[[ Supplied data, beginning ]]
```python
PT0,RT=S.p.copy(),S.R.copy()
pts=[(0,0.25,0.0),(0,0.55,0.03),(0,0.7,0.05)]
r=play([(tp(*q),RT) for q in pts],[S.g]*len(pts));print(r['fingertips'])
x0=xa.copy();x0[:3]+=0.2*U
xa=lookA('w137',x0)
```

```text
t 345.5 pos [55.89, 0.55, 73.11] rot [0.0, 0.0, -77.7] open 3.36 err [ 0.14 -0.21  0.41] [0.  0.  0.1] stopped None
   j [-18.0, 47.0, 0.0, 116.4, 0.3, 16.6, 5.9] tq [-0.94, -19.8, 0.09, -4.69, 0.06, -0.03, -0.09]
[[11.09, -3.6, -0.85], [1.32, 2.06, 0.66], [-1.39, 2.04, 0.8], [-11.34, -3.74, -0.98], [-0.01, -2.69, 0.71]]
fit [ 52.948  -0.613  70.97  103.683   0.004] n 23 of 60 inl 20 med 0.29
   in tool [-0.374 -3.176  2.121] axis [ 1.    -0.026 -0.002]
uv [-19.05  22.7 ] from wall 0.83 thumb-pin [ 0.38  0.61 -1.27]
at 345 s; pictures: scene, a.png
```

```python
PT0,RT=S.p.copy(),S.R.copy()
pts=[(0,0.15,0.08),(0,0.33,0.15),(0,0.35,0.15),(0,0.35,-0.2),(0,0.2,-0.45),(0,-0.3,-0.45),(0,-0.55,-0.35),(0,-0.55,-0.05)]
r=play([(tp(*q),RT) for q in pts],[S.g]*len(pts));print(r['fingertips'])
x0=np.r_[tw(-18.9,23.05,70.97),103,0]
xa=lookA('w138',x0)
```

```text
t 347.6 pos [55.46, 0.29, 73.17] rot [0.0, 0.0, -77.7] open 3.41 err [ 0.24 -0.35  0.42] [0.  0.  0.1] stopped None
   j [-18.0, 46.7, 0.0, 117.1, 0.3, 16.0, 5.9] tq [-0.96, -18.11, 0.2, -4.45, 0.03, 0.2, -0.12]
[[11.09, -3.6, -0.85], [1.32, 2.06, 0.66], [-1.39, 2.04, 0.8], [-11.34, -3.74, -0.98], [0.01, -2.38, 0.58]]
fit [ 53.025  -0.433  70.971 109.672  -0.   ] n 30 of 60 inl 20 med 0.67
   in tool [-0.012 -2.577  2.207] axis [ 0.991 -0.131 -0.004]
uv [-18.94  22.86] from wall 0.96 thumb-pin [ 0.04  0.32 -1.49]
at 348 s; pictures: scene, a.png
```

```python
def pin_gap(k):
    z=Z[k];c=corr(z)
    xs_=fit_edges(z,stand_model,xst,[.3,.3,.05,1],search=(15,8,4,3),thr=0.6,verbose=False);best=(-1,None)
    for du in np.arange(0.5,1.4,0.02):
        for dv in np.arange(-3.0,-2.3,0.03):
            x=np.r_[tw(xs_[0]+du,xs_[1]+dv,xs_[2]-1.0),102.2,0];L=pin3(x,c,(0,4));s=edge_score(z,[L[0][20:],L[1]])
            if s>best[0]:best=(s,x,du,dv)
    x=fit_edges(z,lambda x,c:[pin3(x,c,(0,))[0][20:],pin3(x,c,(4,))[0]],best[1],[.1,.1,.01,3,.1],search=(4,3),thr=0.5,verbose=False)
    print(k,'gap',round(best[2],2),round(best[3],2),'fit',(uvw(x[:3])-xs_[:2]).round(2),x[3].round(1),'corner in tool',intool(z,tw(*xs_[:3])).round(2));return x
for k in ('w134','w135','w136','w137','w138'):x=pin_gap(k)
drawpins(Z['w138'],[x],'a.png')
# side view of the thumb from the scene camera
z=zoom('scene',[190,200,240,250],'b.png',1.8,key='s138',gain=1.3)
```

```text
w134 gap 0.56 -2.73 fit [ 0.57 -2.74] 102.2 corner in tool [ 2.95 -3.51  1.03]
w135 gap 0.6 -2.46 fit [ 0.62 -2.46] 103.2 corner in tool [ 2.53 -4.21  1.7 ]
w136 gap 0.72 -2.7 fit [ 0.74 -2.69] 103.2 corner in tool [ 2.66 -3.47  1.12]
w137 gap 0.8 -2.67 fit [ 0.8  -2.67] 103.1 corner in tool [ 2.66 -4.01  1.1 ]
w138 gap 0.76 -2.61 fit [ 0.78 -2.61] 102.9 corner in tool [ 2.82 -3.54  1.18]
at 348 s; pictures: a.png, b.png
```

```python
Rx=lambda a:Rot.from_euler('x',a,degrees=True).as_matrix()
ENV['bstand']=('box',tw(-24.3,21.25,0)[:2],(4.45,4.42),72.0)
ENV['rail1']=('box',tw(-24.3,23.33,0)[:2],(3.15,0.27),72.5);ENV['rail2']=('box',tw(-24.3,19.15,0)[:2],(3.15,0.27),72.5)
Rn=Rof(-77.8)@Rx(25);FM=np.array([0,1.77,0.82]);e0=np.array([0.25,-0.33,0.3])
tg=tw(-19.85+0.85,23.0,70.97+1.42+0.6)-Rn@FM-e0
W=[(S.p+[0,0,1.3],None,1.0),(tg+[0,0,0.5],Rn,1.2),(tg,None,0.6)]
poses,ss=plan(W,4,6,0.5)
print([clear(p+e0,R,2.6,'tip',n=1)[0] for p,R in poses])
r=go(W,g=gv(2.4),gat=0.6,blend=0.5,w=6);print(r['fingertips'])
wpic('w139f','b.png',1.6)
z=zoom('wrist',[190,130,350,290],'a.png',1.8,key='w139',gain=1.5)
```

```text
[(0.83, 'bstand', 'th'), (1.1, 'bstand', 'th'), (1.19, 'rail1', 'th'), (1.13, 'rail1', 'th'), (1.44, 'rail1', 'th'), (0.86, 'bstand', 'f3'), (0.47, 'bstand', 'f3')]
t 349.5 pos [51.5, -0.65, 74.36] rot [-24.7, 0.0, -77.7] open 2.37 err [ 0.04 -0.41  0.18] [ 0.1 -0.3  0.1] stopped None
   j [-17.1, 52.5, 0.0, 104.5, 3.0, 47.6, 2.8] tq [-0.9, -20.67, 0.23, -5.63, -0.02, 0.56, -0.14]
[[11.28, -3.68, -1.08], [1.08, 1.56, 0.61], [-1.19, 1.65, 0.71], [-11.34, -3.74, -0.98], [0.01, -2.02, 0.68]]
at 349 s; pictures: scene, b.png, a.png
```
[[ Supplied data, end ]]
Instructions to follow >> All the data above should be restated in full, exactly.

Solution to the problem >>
```python
PT0,RT=S.p.copy(),S.R.copy()
pts=[(0,0.25,0.0),(0,0.55,0.03),(0,0.7,0.05)]
r=play([(tp(*q),RT) for q in pts],[S.g]*len(pts));print(r['fingertips'])
x0=xa.copy();x0[:3]+=0.2*U
xa=lookA('w137',x0)
```

```text
t 345.5 pos [55.89, 0.55, 73.11] rot [0.0, 0.0, -77.7] open 3.36 err [ 0.14 -0.21  0.41] [0.  0.  0.1] stopped None
   j [-18.0, 47.0, 0.0, 116.4, 0.3, 16.6, 5.9] tq [-0.94, -19.8, 0.09, -4.69, 0.06, -0.03, -0.09]
[[11.09, -3.6, -0.85], [1.32, 2.06, 0.66], [-1.39, 2.04, 0.8], [-11.34, -3.74, -0.98], [-0.01, -2.69, 0.71]]
fit [ 52.948  -0.613  70.97  103.683   0.004] n 23 of 60 inl 20 med 0.29
   in tool [-0.374 -3.176  2.121] axis [ 1.    -0.026 -0.002]
uv [-19.05  22.7 ] from wall 0.83 thumb-pin [ 0.38  0.61 -1.27]
at 345 s; pictures: scene, a.png
```

```python
PT0,RT=S.p.copy(),S.R.copy()
pts=[(0,0.15,0.08),(0,0.33,0.15),(0,0.35,0.15),(0,0.35,-0.2),(0,0.2,-0.45),(0,-0.3,-0.45),(0,-0.55,-0.35),(0,-0.55,-0.05)]
r=play([(tp(*q),RT) for q in pts],[S.g]*len(pts));print(r['fingertips'])
x0=np.r_[tw(-18.9,23.05,70.97),103,0]
xa=lookA('w138',x0)
```

```text
t 347.6 pos [55.46, 0.29, 73.17] rot [0.0, 0.0, -77.7] open 3.41 err [ 0.24 -0.35  0.42] [0.  0.  0.1] stopped None
   j [-18.0, 46.7, 0.0, 117.1, 0.3, 16.0, 5.9] tq [-0.96, -18.11, 0.2, -4.45, 0.03, 0.2, -0.12]
[[11.09, -3.6, -0.85], [1.32, 2.06, 0.66], [-1.39, 2.04, 0.8], [-11.34, -3.74, -0.98], [0.01, -2.38, 0.58]]
fit [ 53.025  -0.433  70.971 109.672  -0.   ] n 30 of 60 inl 20 med 0.67
   in tool [-0.012 -2.577  2.207] axis [ 0.991 -0.131 -0.004]
uv [-18.94  22.86] from wall 0.96 thumb-pin [ 0.04  0.32 -1.49]
at 348 s; pictures: scene, a.png
```

```python
def pin_gap(k):
    z=Z[k];c=corr(z)
    xs_=fit_edges(z,stand_model,xst,[.3,.3,.05,1],search=(15,8,4,3),thr=0.6,verbose=False);best=(-1,None)
    for du in np.arange(0.5,1.4,0.02):
        for dv in np.arange(-3.0,-2.3,0.03):
            x=np.r_[tw(xs_[0]+du,xs_[1]+dv,xs_[2]-1.0),102.2,0];L=pin3(x,c,(0,4));s=edge_score(z,[L[0][20:],L[1]])
            if s>best[0]:best=(s,x,du,dv)
    x=fit_edges(z,lambda x,c:[pin3(x,c,(0,))[0][20:],pin3(x,c,(4,))[0]],best[1],[.1,.1,.01,3,.1],search=(4,3),thr=0.5,verbose=False)
    print(k,'gap',round(best[2],2),round(best[3],2),'fit',(uvw(x[:3])-xs_[:2]).round(2),x[3].round(1),'corner in tool',intool(z,tw(*xs_[:3])).round(2));return x
for k in ('w134','w135','w136','w137','w138'):x=pin_gap(k)
drawpins(Z['w138'],[x],'a.png')
# side view of the thumb from the scene camera
z=zoom('scene',[190,200,240,250],'b.png',1.8,key='s138',gain=1.3)
```

```text
w134 gap 0.56 -2.73 fit [ 0.57 -2.74] 102.2 corner in tool [ 2.95 -3.51  1.03]
w135 gap 0.6 -2.46 fit [ 0.62 -2.46] 103.2 corner in tool [ 2.53 -4.21  1.7 ]
w136 gap 0.72 -2.7 fit [ 0.74 -2.69] 103.2 corner in tool [ 2.66 -3.47  1.12]
w137 gap 0.8 -2.67 fit [ 0.8  -2.67] 103.1 corner in tool [ 2.66 -4.01  1.1 ]
w138 gap 0.76 -2.61 fit [ 0.78 -2.61] 102.9 corner in tool [ 2.82 -3.54  1.18]
at 348 s; pictures: a.png, b.png
```

```python
Rx=lambda a:Rot.from_euler('x',a,degrees=True).as_matrix()
ENV['bstand']=('box',tw(-24.3,21.25,0)[:2],(4.45,4.42),72.0)
ENV['rail1']=('box',tw(-24.3,23.33,0)[:2],(3.15,0.27),72.5);ENV['rail2']=('box',tw(-24.3,19.15,0)[:2],(3.15,0.27),72.5)
Rn=Rof(-77.8)@Rx(25);FM=np.array([0,1.77,0.82]);e0=np.array([0.25,-0.33,0.3])
tg=tw(-19.85+0.85,23.0,70.97+1.42+0.6)-Rn@FM-e0
W=[(S.p+[0,0,1.3],None,1.0),(tg+[0,0,0.5],Rn,1.2),(tg,None,0.6)]
poses,ss=plan(W,4,6,0.5)
print([clear(p+e0,R,2.6,'tip',n=1)[0] for p,R in poses])
r=go(W,g=gv(2.4),gat=0.6,blend=0.5,w=6);print(r['fingertips'])
wpic('w139f','b.png',1.6)
z=zoom('wrist',[190,130,350,290],'a.png',1.8,key='w139',gain=1.5)
```

```text
[(0.83, 'bstand', 'th'), (1.1, 'bstand', 'th'), (1.19, 'rail1', 'th'), (1.13, 'rail1', 'th'), (1.44, 'rail1', 'th'), (0.86, 'bstand', 'f3'), (0.47, 'bstand', 'f3')]
t 349.5 pos [51.5, -0.65, 74.36] rot [-24.7, 0.0, -77.7] open 2.37 err [ 0.04 -0.41  0.18] [ 0.1 -0.3  0.1] stopped None
   j [-17.1, 52.5, 0.0, 104.5, 3.0, 47.6, 2.8] tq [-0.9, -20.67, 0.23, -5.63, -0.02, 0.56, -0.14]
[[11.28, -3.68, -1.08], [1.08, 1.56, 0.61], [-1.19, 1.65, 0.71], [-11.34, -3.74, -0.98], [0.01, -2.02, 0.68]]
at 349 s; pictures: scene, b.png, a.png
```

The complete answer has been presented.